The aim of my lecture will be, on the one hand, to describe the phenomena that fall within the scope of such AI-aesthetics. These include works of art and musical compositions that were 'calculated' using AI programs. Similarly, recommender systems that make aesthetic decisions using AI algorithms fall into this area. On the other hand, I would like to try to gauge the consequences of this for both art and music as well as art and music theory.

12:15

The phenomenology of computer aided improvisation and the constitution of the virtual music subject

Iakovos Steinhauer (University of Athens, Gr.)

Improvisation is a practice free from any pre-established system, based mainly in interaction, namely the aim to become a part of the other, to feel, think and act not only following the subjective assessments but by adapting the play behavior of the improvisation partner. In case of improvisation between a player and the computer music derives from a continuous circuit of mediations, complex real time- interactive responses to the musician’s playing. The computer aided improvisation provides empirical insight into the reversible, dialectical, and signifying nature of a virtual embodiment, where the player acts by feeling his limited body in interaction with an incomplete, not yet self conscious but potential limitless body-subject. The purpose of this paper is to undertake philosophical reflections upon computer assisted improvisation. We see the digital improvisation experience as a process that finds its foundation in a mutually shared space, constituting both the augmented subjective musical body of the musician and the virtual computer subject, providing new forms of self consciousness in creation.

12:45

Improvising (with) awkwardness

Danae Stefanou (Aristotle University of Thessaloniki, Gr.)
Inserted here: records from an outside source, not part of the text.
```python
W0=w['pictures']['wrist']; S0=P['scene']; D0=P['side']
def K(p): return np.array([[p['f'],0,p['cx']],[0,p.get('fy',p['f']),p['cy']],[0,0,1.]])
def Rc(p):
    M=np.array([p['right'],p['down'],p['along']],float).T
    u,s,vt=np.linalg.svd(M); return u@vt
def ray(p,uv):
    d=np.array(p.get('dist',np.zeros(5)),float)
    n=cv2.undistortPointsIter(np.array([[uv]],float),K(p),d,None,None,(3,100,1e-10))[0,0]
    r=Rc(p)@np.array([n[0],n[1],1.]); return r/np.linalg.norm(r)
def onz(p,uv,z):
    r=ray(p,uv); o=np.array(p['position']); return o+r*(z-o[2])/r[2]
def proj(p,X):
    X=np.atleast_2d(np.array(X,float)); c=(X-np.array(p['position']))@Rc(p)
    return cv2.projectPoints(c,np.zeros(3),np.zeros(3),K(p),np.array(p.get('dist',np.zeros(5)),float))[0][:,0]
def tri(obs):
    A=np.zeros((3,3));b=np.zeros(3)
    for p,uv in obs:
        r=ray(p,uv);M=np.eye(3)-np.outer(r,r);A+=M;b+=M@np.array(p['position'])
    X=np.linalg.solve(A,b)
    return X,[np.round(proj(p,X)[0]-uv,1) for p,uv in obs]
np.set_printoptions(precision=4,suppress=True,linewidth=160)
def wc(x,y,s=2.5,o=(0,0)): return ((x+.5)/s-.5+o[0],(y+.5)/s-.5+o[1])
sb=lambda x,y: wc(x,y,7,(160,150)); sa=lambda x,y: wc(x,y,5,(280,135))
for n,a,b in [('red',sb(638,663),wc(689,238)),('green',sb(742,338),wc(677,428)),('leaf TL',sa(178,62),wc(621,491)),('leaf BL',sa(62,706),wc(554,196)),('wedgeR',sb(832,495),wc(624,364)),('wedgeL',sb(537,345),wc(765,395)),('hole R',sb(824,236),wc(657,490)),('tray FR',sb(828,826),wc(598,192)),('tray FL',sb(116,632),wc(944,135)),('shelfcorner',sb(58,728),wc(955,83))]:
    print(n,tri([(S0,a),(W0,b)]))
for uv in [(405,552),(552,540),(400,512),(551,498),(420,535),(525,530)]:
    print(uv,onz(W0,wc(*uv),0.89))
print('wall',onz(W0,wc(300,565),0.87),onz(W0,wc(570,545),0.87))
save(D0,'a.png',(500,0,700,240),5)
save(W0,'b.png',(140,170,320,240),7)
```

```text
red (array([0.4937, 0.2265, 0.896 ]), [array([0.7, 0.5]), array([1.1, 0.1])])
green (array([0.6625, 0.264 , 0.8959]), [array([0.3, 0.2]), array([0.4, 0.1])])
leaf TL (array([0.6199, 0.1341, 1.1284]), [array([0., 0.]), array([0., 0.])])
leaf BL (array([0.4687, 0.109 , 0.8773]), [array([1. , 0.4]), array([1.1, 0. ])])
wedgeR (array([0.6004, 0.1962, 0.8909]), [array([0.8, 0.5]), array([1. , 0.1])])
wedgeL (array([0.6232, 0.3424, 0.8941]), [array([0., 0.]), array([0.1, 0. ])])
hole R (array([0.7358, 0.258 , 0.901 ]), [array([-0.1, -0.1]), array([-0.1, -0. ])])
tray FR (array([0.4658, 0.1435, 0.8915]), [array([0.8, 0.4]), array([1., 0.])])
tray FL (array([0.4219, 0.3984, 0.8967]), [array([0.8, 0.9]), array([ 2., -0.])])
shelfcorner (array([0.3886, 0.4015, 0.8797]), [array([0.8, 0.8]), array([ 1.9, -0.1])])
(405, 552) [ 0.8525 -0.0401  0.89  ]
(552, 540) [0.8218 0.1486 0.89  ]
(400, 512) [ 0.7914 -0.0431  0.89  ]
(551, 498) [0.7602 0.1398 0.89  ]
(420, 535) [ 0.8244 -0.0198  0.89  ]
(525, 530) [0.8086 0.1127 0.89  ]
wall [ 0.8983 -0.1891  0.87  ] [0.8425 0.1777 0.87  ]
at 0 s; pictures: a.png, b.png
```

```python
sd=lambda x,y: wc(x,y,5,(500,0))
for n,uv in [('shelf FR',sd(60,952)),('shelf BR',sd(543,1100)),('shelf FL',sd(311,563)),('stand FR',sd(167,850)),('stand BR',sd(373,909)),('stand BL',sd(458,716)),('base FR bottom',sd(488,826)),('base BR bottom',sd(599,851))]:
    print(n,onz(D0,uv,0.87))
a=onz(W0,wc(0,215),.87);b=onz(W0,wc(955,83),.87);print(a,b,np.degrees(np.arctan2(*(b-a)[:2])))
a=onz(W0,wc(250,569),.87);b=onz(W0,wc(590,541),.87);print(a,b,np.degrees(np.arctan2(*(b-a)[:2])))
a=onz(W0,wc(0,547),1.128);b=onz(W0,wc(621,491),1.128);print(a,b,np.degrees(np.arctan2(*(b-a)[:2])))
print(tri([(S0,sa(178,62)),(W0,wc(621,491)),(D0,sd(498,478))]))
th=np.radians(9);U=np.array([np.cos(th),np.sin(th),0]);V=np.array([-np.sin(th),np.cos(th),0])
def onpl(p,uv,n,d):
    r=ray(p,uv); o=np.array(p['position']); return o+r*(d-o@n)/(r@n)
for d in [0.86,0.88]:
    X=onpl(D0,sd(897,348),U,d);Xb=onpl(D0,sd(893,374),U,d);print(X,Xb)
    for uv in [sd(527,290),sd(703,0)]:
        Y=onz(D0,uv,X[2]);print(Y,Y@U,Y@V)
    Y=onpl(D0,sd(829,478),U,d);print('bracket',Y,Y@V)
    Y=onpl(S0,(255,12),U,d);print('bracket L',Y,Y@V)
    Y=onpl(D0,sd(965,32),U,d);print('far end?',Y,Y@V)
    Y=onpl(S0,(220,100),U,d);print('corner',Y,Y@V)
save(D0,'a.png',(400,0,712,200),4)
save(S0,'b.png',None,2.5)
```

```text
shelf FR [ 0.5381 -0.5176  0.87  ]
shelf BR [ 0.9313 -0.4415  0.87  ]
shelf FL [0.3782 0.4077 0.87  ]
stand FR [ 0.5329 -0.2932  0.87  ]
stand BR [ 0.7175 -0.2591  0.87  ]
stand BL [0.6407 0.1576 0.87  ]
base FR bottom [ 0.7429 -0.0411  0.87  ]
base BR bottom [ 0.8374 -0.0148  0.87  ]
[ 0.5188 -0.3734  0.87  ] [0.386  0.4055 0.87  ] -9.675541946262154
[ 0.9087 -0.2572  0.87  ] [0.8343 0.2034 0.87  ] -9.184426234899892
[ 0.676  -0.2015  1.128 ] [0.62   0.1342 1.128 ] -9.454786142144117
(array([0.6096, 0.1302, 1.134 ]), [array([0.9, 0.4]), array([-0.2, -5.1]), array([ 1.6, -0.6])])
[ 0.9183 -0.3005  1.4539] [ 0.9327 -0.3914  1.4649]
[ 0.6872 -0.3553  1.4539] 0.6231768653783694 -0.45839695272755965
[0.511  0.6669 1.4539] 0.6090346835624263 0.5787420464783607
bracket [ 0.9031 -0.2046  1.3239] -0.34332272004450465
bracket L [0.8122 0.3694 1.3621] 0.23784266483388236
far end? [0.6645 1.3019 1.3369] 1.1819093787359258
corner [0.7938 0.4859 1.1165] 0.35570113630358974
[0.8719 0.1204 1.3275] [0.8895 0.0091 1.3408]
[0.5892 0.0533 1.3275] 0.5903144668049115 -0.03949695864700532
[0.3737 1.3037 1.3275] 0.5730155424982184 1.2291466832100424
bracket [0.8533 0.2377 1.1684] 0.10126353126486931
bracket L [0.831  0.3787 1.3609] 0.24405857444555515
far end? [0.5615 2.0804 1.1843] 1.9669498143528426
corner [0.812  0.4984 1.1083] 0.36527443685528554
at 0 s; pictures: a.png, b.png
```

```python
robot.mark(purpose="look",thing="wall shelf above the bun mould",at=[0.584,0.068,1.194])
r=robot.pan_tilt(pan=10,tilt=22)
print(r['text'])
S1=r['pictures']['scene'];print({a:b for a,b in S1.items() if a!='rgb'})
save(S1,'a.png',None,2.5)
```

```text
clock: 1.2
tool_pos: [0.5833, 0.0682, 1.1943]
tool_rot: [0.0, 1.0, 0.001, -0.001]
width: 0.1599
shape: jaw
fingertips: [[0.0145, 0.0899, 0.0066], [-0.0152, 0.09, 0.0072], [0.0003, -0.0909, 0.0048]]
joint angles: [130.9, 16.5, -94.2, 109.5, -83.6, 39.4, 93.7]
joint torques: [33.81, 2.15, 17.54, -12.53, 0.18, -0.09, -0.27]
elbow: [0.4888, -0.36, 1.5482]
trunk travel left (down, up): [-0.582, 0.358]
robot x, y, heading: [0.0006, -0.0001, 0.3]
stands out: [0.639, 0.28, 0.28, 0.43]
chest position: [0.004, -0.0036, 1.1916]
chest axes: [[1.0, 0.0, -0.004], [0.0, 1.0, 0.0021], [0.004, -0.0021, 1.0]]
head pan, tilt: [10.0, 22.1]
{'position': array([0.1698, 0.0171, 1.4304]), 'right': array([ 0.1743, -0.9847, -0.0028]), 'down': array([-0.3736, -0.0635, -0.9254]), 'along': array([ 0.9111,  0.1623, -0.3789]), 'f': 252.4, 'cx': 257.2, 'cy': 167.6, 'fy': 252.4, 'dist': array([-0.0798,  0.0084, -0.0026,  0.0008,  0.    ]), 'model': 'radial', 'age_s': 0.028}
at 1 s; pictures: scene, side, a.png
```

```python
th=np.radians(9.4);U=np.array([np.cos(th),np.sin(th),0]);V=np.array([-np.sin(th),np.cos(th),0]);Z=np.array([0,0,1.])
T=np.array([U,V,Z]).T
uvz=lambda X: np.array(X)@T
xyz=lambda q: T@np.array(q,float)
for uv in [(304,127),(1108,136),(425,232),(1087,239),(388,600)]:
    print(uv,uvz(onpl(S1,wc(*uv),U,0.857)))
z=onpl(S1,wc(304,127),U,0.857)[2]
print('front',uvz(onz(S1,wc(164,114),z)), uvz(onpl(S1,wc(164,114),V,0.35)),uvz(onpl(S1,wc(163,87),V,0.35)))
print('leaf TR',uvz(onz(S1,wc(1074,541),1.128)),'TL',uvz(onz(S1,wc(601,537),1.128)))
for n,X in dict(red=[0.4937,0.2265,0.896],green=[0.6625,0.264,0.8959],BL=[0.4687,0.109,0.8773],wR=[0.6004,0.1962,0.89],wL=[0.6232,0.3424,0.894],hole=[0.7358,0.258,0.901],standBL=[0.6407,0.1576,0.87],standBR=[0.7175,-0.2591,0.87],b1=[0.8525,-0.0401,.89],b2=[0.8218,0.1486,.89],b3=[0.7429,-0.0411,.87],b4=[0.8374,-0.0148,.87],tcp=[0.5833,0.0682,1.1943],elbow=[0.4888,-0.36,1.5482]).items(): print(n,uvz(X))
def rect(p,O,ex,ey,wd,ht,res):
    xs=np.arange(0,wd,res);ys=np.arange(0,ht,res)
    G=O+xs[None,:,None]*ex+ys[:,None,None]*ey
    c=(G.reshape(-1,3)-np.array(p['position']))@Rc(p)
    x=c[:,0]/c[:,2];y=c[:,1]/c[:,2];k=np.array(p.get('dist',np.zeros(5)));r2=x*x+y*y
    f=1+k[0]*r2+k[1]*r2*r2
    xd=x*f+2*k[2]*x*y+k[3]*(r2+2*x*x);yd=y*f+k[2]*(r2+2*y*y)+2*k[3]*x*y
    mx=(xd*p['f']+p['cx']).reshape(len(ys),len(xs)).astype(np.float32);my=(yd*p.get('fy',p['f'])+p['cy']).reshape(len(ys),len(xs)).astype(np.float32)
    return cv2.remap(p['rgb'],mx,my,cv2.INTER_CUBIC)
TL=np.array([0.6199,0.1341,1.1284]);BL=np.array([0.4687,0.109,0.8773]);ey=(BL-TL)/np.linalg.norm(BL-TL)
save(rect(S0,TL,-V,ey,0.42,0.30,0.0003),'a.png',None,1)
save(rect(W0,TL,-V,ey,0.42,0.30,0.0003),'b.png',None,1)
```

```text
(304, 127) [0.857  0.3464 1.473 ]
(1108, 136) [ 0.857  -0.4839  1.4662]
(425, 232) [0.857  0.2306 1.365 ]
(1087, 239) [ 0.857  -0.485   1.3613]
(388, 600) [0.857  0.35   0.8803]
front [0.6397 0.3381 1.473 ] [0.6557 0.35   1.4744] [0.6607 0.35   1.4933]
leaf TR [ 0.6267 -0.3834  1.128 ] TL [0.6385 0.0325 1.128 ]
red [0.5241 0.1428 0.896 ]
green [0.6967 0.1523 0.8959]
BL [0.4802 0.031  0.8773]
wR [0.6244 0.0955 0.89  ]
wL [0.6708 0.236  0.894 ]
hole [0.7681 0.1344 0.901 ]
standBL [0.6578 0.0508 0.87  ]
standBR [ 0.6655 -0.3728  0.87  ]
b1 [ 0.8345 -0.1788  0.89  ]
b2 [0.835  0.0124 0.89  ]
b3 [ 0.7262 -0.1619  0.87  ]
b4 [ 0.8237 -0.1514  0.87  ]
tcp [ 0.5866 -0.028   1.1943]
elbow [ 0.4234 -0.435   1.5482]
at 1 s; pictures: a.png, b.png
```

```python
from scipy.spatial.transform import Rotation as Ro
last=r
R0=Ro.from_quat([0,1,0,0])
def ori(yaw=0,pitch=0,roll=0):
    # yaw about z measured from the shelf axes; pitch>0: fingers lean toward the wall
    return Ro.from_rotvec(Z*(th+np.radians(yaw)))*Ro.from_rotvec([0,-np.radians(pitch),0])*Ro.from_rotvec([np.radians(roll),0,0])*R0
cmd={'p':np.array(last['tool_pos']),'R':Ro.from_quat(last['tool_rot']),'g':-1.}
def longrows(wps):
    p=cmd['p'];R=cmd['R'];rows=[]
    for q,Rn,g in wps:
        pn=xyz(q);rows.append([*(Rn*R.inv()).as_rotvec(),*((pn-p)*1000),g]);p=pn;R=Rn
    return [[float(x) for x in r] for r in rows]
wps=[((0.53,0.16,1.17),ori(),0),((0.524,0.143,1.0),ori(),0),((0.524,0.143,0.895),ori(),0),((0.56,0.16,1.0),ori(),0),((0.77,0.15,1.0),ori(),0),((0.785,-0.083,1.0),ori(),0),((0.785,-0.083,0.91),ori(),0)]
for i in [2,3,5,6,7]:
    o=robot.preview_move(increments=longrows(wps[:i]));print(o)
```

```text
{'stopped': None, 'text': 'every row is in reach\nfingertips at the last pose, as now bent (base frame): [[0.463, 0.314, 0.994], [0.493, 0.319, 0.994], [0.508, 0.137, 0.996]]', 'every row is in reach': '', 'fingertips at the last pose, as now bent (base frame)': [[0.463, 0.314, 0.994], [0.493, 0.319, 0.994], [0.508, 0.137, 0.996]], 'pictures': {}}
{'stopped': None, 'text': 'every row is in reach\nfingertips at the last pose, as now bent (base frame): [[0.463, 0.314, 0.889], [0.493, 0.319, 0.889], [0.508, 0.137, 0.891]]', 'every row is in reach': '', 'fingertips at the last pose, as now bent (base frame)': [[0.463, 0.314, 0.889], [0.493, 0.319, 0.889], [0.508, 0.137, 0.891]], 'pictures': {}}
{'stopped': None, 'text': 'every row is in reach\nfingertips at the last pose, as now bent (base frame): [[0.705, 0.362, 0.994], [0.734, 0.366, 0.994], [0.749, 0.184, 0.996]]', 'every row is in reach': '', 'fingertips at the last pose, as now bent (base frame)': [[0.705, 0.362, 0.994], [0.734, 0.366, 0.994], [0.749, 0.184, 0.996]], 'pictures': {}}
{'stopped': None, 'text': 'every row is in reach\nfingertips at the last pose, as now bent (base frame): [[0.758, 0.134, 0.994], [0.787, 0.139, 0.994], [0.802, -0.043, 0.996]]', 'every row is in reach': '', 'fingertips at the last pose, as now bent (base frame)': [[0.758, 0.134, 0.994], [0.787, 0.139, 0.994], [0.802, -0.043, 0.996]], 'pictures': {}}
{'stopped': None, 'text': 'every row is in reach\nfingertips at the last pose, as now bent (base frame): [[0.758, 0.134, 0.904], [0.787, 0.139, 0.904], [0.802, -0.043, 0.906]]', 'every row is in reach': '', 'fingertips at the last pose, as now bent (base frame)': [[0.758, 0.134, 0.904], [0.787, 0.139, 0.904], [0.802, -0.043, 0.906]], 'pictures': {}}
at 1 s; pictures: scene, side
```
In modern Greek, the term “amechania” roughly translates as “awkwardness”. It owes its name to the ancient Greek deity of Helplessness, a spirit linked to times of crisis and want. Literally translatable as a “de-machination”, it essentially describes the critical state when a mechanism fails, and otherwise automated procedures are rendered inoperative. Yet, unreliable systems and failing machines, whether in the form of technological apparatuses or cognitive procedures, also tend to yield their own unforeseen byproducts. When a machine is de-instrumentalised, when its prescribed function is not executable and its use no longer discernible, divisions between subject and object, freedom and control, process and product may be more easily exposed, unpacked, and relativized. Discussing such liminal instances in recent examples of improvised music, I examine the broader theoretical implications of this concept, with reference to the work of Giorgio Agamben and Donna Haraway among others, and propose an active exploration of amechania as a positive aspiration for experimental and improvised music-making in the age of machinic capitalism.